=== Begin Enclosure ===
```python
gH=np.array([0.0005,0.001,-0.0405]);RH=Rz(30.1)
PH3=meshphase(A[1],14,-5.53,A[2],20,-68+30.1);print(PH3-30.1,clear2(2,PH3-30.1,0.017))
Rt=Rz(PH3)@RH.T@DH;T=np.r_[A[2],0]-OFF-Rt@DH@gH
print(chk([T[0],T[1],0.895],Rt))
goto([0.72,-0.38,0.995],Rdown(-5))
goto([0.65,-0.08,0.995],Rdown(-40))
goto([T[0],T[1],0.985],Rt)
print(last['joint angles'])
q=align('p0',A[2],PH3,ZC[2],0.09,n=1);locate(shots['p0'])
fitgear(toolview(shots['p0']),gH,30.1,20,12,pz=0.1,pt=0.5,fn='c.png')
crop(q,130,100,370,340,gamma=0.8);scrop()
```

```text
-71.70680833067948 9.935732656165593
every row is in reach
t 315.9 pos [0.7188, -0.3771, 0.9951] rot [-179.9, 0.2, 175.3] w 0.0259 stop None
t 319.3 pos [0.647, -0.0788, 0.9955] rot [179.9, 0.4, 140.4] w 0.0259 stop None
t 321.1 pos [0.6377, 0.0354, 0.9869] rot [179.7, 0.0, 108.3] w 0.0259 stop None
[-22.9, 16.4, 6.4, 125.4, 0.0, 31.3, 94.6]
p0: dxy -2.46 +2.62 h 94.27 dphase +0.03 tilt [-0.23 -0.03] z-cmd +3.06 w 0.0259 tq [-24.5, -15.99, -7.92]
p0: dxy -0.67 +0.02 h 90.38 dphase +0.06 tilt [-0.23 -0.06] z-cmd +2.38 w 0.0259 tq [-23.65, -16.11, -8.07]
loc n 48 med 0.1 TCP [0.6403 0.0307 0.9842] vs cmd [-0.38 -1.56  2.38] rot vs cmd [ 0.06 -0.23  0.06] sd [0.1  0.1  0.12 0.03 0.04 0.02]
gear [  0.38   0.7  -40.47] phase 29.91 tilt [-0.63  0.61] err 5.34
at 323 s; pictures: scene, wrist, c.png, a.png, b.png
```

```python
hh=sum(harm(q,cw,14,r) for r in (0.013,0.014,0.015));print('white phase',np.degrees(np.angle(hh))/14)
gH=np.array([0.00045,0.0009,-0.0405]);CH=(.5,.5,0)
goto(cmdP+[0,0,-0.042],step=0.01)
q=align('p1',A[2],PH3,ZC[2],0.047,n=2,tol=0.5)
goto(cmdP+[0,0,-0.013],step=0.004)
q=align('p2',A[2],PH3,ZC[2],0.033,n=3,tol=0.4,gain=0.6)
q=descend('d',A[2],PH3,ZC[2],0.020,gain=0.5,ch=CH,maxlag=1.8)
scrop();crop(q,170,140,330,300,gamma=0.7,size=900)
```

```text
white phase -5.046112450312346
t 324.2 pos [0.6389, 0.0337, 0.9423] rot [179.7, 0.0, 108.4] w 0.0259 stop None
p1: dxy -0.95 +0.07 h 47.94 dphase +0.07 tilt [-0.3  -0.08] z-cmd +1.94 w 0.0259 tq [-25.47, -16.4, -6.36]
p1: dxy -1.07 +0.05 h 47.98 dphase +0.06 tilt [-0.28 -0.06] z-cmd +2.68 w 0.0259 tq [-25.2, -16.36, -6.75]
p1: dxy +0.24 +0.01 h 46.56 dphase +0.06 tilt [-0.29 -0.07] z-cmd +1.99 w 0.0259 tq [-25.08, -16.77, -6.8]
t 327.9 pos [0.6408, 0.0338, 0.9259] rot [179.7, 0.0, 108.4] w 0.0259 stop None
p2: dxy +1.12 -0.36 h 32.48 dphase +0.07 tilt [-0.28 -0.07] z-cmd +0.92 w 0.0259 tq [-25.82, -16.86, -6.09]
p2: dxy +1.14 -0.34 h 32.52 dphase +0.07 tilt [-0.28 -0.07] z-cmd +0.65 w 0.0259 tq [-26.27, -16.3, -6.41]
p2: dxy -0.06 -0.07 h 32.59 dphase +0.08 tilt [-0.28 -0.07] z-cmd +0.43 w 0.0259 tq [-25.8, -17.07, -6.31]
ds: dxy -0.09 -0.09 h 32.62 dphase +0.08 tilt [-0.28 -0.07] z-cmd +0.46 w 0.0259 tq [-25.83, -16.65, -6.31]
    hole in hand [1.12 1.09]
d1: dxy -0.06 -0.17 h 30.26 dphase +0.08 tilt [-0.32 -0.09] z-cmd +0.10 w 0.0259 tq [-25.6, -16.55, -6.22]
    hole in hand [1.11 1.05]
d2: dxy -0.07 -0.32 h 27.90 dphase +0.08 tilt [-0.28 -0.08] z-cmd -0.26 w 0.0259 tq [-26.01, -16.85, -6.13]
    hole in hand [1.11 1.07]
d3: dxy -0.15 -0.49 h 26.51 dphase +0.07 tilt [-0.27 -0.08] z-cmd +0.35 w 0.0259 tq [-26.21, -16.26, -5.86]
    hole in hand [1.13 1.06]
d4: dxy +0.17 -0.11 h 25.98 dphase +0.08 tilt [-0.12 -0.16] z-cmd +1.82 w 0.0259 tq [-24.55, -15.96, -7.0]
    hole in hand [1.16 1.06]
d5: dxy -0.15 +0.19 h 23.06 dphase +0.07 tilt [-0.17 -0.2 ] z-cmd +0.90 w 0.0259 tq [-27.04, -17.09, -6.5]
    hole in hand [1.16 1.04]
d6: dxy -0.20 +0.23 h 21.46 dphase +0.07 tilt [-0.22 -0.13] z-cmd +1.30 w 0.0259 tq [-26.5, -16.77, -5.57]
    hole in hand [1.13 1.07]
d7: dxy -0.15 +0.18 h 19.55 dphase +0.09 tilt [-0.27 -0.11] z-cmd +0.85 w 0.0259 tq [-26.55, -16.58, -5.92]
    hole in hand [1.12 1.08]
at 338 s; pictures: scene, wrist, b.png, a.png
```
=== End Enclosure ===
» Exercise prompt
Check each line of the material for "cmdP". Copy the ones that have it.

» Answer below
goto(cmdP+[0,0,-0.042],step=0.01)
goto(cmdP+[0,0,-0.013],step=0.004)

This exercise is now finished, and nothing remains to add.